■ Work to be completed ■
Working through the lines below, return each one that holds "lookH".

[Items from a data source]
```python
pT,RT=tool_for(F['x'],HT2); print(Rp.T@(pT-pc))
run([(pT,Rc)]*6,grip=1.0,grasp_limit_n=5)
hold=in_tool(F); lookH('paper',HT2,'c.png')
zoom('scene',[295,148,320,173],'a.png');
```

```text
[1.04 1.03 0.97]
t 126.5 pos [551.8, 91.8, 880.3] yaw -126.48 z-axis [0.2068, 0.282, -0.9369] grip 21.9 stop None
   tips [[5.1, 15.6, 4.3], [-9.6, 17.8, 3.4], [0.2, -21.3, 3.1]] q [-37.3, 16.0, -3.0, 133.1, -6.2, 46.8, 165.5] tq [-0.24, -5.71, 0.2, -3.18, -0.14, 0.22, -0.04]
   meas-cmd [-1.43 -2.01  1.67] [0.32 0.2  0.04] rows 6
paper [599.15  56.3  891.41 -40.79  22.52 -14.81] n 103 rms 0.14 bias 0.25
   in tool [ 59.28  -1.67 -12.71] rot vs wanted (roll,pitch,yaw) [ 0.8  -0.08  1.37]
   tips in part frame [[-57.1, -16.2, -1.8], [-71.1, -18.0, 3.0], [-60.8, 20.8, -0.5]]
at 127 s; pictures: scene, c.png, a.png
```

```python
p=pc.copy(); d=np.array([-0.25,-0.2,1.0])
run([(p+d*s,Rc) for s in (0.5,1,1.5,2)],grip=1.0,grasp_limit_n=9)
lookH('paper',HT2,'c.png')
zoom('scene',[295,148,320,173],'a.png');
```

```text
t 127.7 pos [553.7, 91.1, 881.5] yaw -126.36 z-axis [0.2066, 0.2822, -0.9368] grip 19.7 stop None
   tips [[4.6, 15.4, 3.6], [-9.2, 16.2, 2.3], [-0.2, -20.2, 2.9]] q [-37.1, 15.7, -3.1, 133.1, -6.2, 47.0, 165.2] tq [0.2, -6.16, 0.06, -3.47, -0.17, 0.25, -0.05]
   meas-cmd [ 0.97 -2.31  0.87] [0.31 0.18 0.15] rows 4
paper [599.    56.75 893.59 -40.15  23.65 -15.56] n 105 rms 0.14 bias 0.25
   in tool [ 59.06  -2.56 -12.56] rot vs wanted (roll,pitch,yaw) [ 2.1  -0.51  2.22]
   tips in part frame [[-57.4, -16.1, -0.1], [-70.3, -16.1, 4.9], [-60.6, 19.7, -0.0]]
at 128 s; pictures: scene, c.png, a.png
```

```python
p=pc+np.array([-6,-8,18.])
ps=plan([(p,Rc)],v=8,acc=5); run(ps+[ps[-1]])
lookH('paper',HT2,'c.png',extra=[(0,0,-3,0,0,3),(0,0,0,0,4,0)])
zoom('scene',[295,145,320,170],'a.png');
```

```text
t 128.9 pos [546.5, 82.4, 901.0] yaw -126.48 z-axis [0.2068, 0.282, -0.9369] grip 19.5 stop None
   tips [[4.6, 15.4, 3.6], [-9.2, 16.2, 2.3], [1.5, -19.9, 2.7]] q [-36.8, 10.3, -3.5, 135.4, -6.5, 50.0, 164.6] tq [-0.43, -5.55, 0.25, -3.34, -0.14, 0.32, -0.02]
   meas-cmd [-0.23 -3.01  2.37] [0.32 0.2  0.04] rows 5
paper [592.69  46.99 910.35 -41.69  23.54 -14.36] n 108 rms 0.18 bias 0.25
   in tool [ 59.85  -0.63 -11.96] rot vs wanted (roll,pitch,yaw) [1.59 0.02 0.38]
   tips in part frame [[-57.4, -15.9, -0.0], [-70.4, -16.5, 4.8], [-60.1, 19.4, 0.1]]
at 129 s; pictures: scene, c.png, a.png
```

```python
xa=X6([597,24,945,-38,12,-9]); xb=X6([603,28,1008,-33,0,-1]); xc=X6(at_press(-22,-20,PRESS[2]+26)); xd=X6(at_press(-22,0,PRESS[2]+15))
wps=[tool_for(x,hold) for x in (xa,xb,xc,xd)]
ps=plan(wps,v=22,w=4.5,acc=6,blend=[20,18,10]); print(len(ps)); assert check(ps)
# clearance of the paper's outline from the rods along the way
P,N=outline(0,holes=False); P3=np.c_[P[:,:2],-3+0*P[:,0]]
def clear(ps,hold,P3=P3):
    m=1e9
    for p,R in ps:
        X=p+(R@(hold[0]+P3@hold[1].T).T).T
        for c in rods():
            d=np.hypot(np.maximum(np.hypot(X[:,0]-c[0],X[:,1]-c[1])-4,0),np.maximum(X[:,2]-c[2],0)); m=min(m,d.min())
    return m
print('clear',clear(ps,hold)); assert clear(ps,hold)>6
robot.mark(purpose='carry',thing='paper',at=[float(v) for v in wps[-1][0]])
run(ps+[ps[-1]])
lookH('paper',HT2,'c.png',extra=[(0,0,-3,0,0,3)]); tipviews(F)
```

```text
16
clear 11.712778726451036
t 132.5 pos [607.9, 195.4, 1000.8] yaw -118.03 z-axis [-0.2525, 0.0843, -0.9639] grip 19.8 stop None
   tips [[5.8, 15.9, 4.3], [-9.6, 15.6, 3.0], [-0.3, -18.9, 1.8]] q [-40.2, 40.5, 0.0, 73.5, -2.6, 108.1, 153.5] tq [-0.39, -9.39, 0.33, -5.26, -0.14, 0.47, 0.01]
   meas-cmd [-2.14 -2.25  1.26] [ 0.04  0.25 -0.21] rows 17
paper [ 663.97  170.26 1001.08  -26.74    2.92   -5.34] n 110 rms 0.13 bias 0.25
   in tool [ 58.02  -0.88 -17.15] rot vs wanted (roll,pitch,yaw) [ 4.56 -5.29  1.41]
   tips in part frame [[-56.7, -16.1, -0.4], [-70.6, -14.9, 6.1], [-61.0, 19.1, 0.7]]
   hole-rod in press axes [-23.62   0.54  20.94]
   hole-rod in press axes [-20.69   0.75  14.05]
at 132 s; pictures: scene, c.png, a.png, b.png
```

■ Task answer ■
hold=in_tool(F); lookH('paper',HT2,'c.png')
lookH('paper',HT2,'c.png')
lookH('paper',HT2,'c.png',extra=[(0,0,-3,0,0,3),(0,0,0,0,4,0)])
lookH('paper',HT2,'c.png',extra=[(0,0,-3,0,0,3)]); tipviews(F)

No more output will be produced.